Pantau Flash
HOME  ⁄  Hiburan

Acil Bimbo Wafat di Usia 82 Tahun, Wariskan Jejak Musikal, Budaya, dan Kepedulian Lingkungan

Oleh Ahmad Yusuf
SHARE   :

Acil Bimbo Wafat di Usia 82 Tahun, Wariskan Jejak Musikal, Budaya, dan Kepedulian Lingkungan
Foto: (Sumber: Arsip foto - Raden Darmawan Dajat Hardjakusumah atau Acil Bimbo. ANTARA/Agus Bebeng/Koz/Spt/pri.)

Pantau - Raden Darmawan Dajat Hardjakusumah atau Acil Bimbo meninggal dunia pada Senin (1/9) pukul 22.22 WIB di Rumah Sakit Hasan Sadikin (RSHS) Bandung, dalam usia 82 tahun.

Kabar duka tersebut menyebar melalui berbagai platform, termasuk WhatsApp Group dengan pesan doa dan belasungkawa untuk almarhum yang telah berpulang ke hadirat Ilahi.

Jenazah disemayamkan di rumah duka Jalan Biologi Nomor 4, Bandung, Jawa Barat.

Jejak Musikal: Dari Bimbo hingga “Corona”

Acil Bimbo dikenal luas sebagai salah satu pendiri dan vokalis utama grup musik legendaris Bimbo yang berdiri sejak tahun 1966.

Bersama saudara-saudaranya Sam Bimbo, Jaka Bimbo, dan Iin Parlina, Acil memperkenalkan lagu-lagu yang sarat makna religius, cinta, dan sosial.

Beberapa karya ikonik Bimbo antara lain “Tuhan”, “Sajadah Panjang”, “Melati dari Jayagiri”, “Flamboyan”, “Ada Anak Bertanya Pada Bapaknya”, “Ummat Manusia Bergembira”, hingga “Rindu Rosul”.

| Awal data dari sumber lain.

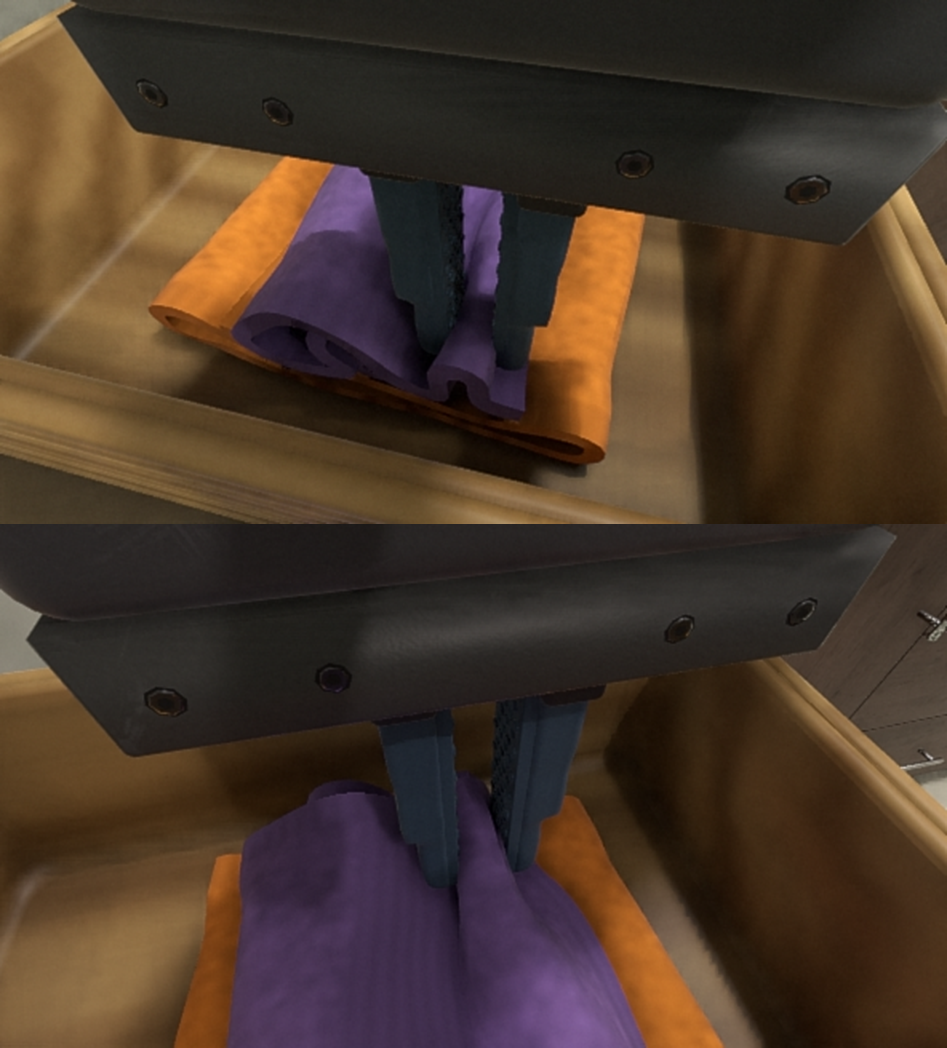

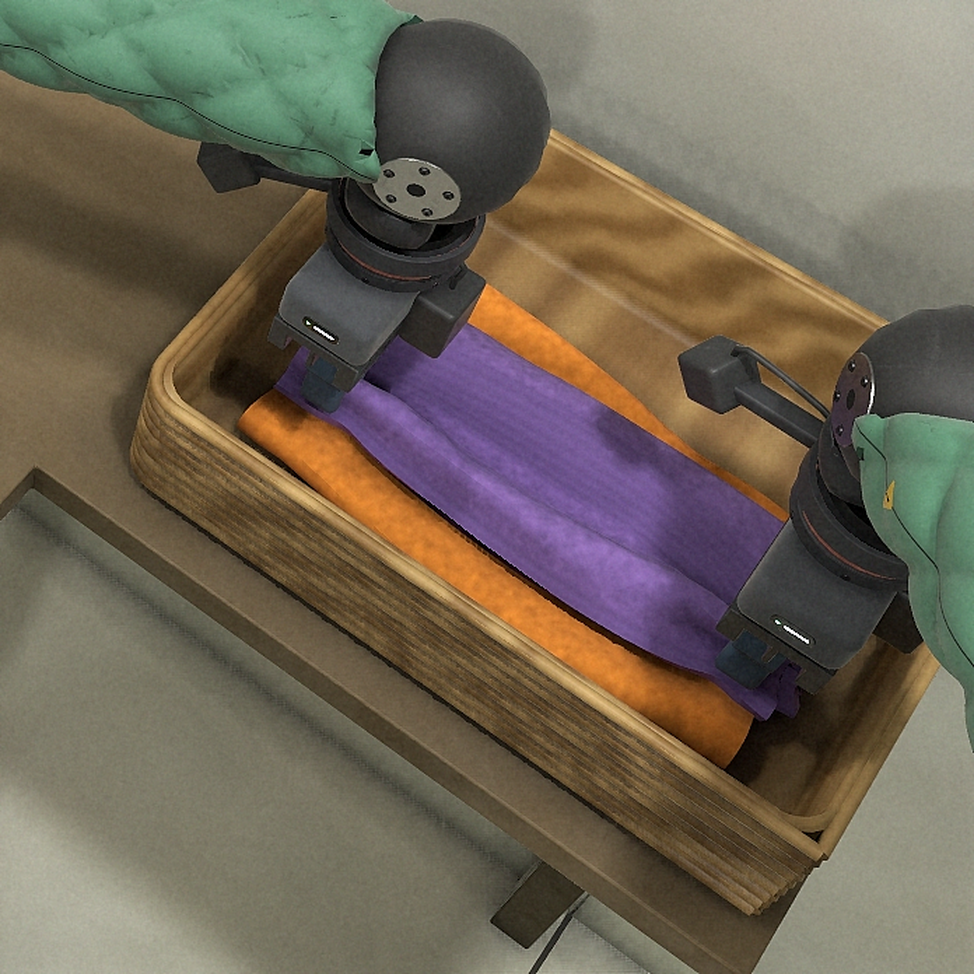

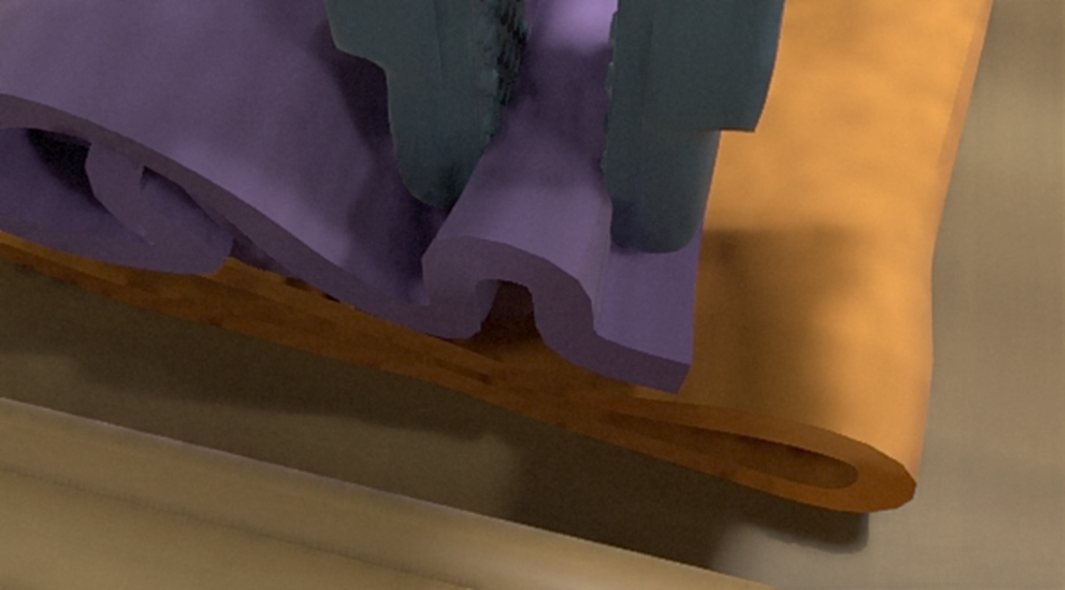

Pada masa pandemi COVID-19, Bimbo merilis lagu “Corona” yang sempat viral dan disangka lagu lama karena gaya musikal klasik mereka.

Musik Acil banyak dipengaruhi oleh musisi internasional seperti Robin Gibb, Everly Brothers, Cliff Richard, Tommy Steele, The Mills Brothers, dan Paul Anka.

Budayawan Sunda yang Peduli Sejarah dan Lingkungan

Lahir di Bandung pada 20 Agustus 1943, Acil merupakan anak kedua dari tujuh bersaudara pasangan Raden Dajat Hardjakusumah dan Uken Kenran.

Ia menyelesaikan pendidikan di Fakultas Hukum Universitas Padjadjaran pada 1974, kemudian mengambil studi kenotariatan di kampus yang sama pada 1994.

Namun, panggilan hidupnya lebih banyak dijalani sebagai seniman, budayawan, dan aktivis lingkungan.

Sebagai Ketua LSM Bandung Spirit sejak 2000, Acil aktif menyuarakan pelestarian budaya Sunda dan isu-isu ekologis.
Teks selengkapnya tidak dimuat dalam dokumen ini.